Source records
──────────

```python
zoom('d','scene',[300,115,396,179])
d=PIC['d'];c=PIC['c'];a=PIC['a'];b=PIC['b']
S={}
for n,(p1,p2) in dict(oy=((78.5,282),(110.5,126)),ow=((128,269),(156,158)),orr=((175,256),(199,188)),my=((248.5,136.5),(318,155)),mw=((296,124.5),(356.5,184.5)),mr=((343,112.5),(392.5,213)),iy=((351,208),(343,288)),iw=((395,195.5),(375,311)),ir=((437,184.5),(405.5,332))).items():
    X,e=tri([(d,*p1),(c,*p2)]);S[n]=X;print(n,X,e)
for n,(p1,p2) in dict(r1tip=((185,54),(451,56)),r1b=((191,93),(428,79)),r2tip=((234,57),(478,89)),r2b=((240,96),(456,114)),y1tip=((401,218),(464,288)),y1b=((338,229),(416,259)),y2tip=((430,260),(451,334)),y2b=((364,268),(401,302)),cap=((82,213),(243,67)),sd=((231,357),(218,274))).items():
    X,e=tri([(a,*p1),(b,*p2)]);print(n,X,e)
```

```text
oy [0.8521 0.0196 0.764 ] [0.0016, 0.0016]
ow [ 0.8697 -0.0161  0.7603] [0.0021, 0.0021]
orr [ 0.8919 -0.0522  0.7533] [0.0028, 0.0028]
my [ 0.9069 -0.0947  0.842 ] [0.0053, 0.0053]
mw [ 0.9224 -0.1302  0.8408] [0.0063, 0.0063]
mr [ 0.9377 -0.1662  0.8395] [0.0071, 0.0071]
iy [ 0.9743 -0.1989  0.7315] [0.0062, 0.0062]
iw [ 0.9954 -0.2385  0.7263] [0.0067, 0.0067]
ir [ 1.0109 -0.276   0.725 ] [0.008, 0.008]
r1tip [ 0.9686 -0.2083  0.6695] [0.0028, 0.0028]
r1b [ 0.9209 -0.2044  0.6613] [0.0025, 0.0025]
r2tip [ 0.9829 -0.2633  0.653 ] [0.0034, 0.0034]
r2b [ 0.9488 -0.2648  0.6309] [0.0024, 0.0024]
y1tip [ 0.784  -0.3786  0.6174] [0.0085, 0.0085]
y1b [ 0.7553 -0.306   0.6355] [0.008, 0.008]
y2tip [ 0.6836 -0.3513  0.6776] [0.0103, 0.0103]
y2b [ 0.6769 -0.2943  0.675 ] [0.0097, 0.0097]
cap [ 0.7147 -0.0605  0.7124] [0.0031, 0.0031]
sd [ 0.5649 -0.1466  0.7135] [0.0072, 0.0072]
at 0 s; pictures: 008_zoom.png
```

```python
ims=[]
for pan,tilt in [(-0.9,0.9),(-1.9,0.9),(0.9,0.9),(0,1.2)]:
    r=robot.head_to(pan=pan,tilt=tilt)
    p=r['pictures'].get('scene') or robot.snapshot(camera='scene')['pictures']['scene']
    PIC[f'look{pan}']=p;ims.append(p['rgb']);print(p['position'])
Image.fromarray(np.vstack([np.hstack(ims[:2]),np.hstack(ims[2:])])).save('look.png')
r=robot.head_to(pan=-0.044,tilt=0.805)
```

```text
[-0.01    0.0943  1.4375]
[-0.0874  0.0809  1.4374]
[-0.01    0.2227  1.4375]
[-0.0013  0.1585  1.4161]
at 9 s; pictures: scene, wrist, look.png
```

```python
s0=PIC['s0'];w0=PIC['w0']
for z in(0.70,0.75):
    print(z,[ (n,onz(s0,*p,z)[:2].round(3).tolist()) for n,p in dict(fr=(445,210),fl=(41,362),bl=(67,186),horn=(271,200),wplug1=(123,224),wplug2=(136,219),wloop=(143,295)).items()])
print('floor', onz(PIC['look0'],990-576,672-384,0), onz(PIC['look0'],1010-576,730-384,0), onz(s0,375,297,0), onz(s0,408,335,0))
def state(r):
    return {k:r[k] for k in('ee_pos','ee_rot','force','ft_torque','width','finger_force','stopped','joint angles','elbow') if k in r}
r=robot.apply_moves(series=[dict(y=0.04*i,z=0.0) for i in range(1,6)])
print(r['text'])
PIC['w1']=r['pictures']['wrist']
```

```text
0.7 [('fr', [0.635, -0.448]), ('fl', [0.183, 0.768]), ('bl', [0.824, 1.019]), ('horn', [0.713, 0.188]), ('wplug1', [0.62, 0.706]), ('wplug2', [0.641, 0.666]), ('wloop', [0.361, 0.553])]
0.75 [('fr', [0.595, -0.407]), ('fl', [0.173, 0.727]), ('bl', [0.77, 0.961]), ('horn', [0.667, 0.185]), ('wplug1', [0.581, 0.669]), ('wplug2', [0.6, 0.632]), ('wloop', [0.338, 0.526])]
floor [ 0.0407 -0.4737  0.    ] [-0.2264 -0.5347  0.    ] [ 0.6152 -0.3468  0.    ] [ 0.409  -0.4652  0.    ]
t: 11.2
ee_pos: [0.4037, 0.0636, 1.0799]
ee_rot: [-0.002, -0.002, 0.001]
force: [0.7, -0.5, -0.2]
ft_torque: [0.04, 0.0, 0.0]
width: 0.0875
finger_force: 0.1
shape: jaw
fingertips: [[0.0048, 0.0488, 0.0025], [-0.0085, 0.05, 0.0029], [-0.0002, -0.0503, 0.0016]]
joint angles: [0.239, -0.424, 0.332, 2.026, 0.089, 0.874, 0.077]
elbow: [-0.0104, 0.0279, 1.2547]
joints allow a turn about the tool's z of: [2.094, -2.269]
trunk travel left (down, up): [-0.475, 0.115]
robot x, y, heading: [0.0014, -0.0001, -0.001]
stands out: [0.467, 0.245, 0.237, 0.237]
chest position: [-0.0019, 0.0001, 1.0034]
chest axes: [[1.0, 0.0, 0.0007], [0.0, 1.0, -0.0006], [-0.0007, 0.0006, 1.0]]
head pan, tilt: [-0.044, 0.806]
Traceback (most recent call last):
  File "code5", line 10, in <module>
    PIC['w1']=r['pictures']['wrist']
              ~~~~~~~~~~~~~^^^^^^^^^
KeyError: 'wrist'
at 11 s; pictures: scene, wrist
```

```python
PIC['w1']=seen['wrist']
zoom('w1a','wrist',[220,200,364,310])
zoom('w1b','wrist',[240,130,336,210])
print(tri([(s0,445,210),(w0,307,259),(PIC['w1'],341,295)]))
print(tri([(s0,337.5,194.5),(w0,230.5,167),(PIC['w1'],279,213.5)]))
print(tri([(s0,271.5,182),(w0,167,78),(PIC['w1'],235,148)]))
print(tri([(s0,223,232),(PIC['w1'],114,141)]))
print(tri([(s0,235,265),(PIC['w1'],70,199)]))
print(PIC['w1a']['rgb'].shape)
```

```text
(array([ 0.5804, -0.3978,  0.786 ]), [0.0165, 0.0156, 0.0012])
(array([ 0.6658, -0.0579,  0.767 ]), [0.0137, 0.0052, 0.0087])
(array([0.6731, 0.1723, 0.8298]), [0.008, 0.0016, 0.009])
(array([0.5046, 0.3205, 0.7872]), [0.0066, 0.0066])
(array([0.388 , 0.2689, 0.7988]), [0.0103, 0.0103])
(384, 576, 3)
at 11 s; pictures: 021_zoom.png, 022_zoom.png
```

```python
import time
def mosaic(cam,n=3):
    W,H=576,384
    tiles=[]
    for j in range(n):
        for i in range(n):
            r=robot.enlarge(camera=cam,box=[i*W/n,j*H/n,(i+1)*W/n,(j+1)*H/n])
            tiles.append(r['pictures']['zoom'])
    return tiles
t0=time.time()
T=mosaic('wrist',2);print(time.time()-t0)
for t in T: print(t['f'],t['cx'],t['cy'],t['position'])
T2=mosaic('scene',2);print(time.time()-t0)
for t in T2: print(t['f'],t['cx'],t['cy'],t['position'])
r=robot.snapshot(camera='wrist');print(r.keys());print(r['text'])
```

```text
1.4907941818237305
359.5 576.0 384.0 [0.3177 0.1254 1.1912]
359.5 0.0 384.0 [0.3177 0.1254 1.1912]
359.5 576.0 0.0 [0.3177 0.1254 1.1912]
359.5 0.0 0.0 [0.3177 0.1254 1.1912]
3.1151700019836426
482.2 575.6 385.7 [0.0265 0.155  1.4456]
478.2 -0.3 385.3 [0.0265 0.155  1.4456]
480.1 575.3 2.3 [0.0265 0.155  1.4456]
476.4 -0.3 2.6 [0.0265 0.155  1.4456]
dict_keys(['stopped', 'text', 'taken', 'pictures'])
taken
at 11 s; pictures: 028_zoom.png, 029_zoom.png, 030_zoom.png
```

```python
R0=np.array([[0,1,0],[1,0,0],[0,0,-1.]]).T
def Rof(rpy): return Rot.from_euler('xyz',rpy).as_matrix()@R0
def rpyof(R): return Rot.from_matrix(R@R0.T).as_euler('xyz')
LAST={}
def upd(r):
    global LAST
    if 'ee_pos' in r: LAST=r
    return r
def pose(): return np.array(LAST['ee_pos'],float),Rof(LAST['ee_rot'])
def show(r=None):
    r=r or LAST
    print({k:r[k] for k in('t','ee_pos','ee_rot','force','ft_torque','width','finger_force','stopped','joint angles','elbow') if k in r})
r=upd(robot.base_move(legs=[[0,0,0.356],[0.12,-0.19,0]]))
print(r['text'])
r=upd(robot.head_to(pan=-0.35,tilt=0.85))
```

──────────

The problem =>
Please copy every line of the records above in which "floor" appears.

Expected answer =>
print('floor', onz(PIC['look0'],990-576,672-384,0), onz(PIC['look0'],1010-576,730-384,0), onz(s0,375,297,0), onz(s0,408,335,0))
floor [ 0.0407 -0.4737  0.    ] [-0.2264 -0.5347  0.    ] [ 0.6152 -0.3468  0.    ] [ 0.409  -0.4652  0.    ]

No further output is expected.